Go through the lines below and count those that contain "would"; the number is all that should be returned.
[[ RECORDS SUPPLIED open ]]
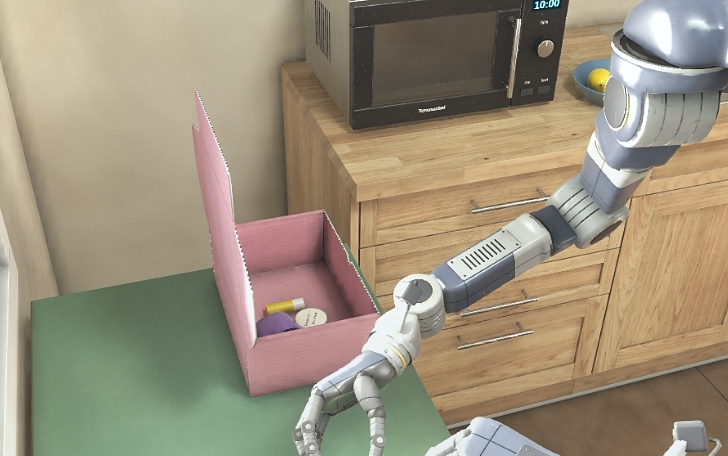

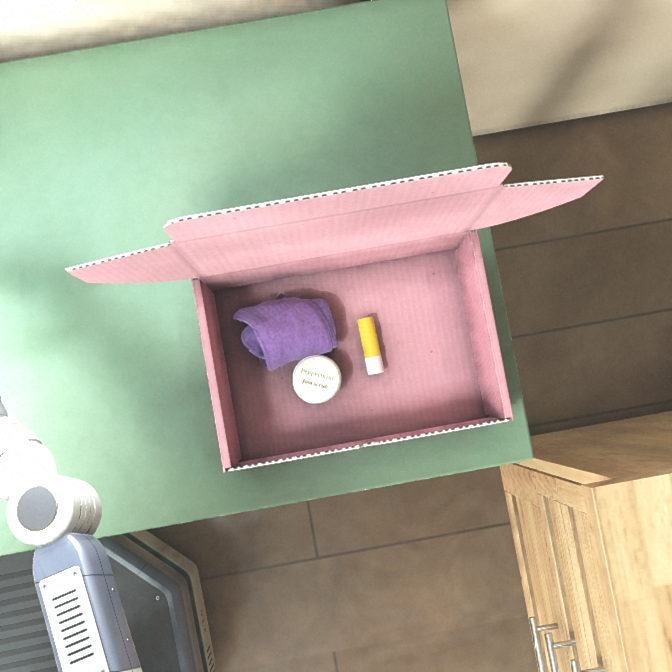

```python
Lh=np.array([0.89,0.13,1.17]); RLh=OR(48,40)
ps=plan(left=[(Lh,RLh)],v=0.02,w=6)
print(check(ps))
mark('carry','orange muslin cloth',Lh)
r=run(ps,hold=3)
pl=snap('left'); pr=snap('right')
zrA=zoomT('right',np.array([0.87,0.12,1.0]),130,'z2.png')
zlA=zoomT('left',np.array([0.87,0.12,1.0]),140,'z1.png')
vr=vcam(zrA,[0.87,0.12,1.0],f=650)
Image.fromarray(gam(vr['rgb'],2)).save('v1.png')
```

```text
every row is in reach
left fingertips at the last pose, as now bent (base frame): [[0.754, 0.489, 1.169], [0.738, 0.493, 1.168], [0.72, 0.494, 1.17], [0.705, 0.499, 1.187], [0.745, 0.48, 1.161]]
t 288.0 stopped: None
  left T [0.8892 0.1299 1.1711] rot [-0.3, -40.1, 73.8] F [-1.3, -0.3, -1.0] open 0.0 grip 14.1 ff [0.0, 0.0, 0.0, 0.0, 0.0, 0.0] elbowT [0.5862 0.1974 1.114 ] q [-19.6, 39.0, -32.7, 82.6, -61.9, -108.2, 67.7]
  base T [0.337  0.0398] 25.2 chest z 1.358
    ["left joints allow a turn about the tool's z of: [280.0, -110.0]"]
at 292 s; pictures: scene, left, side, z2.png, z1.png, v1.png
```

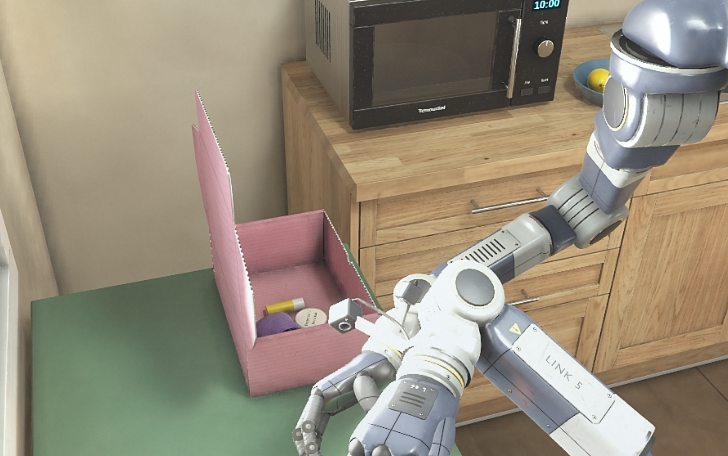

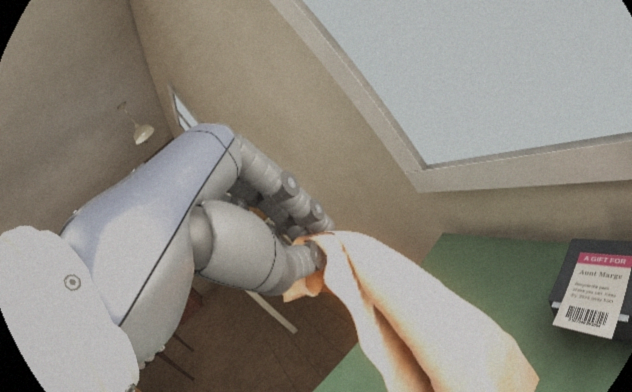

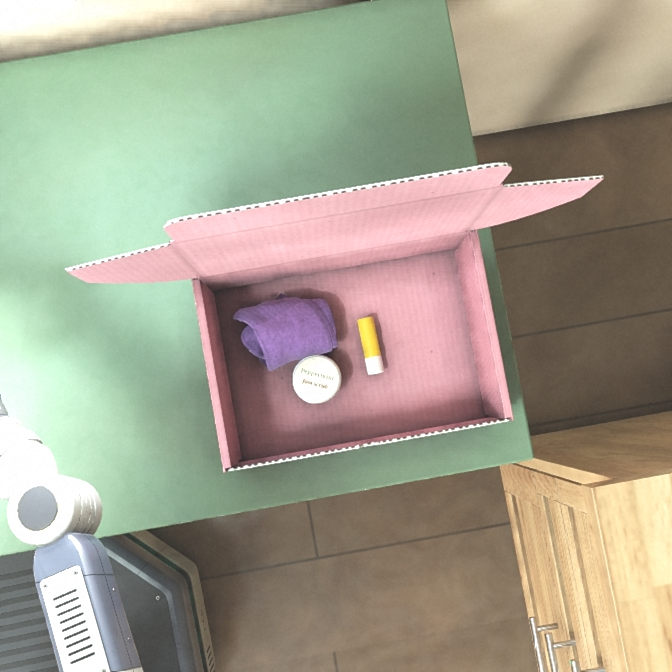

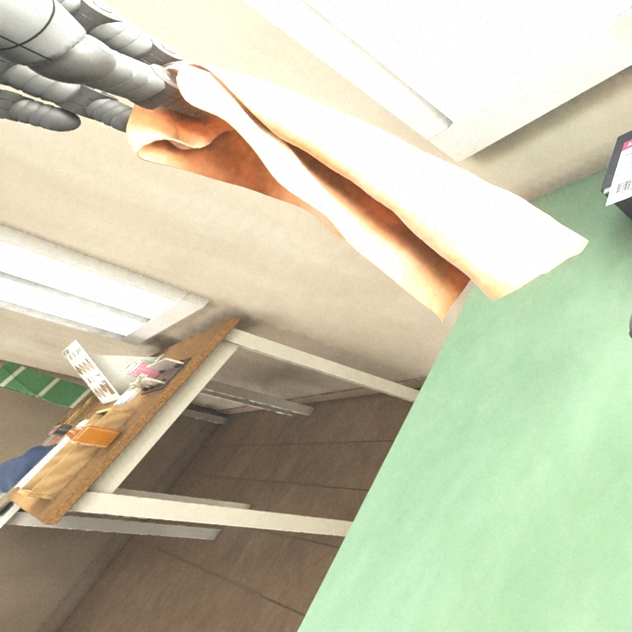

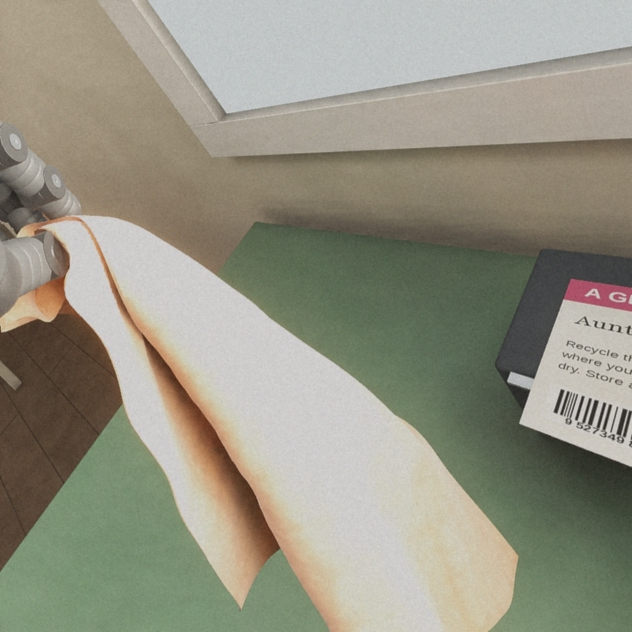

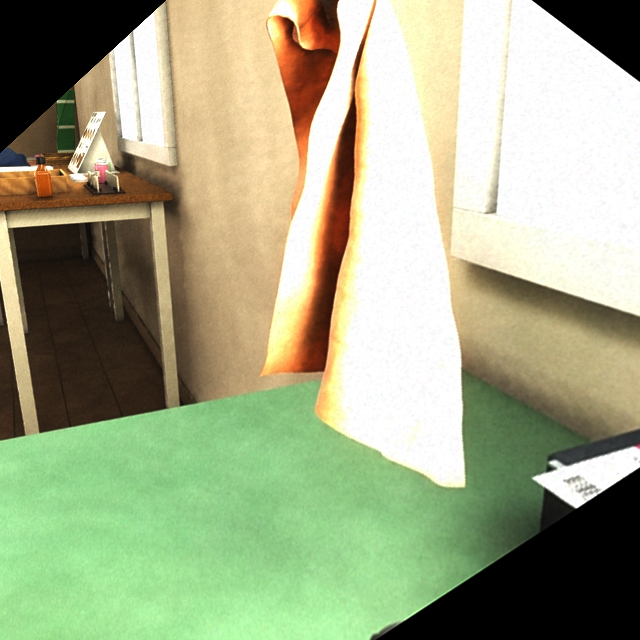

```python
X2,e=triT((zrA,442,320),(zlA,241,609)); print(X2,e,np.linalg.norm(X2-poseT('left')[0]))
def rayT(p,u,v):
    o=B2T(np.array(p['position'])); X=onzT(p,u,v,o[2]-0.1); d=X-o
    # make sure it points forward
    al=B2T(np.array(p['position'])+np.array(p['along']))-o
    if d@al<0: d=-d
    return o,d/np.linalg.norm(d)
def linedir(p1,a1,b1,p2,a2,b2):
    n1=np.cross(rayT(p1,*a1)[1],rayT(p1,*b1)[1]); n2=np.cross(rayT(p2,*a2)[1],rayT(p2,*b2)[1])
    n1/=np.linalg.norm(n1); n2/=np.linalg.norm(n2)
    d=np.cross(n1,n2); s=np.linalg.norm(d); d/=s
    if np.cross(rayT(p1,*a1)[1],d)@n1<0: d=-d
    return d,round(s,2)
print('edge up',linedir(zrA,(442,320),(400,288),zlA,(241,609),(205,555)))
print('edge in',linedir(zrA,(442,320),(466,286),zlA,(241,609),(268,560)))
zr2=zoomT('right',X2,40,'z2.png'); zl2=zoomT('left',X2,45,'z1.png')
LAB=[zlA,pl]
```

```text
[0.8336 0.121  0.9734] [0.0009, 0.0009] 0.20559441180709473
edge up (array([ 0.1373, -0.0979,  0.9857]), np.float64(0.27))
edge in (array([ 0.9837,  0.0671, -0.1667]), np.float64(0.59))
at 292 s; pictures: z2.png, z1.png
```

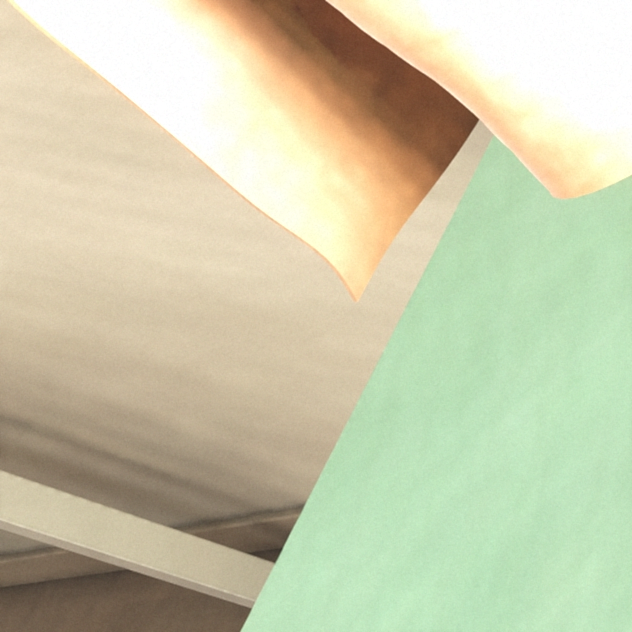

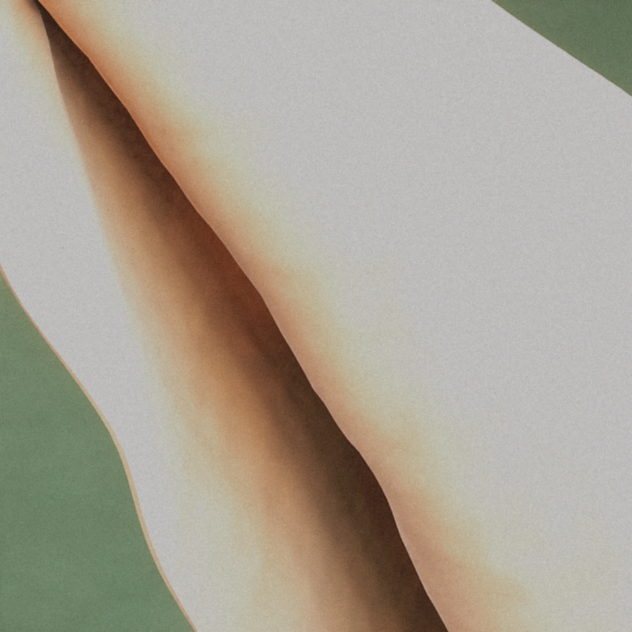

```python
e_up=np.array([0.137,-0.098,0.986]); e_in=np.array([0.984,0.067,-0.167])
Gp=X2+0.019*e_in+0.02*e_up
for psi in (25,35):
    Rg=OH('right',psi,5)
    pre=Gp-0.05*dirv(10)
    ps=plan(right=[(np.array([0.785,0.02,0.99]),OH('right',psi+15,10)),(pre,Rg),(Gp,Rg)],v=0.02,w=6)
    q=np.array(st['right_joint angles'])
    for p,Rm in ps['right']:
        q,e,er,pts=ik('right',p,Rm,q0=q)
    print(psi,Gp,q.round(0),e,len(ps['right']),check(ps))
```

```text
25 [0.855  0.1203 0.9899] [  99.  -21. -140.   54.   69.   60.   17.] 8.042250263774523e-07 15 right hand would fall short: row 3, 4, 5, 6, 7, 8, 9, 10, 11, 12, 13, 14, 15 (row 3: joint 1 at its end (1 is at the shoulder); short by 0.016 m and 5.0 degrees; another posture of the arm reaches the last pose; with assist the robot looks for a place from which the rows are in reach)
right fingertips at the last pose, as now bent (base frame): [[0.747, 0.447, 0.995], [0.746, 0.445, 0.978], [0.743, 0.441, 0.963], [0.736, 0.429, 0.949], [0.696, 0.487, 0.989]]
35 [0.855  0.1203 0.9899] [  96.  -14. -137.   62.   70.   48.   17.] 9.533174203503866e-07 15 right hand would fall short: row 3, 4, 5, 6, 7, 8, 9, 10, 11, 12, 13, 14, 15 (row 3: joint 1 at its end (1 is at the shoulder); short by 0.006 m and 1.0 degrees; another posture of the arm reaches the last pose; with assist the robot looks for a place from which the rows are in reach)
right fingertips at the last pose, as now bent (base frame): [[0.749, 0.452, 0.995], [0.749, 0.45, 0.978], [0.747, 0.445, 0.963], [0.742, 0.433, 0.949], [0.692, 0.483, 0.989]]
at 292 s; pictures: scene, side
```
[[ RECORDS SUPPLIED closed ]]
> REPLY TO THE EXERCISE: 2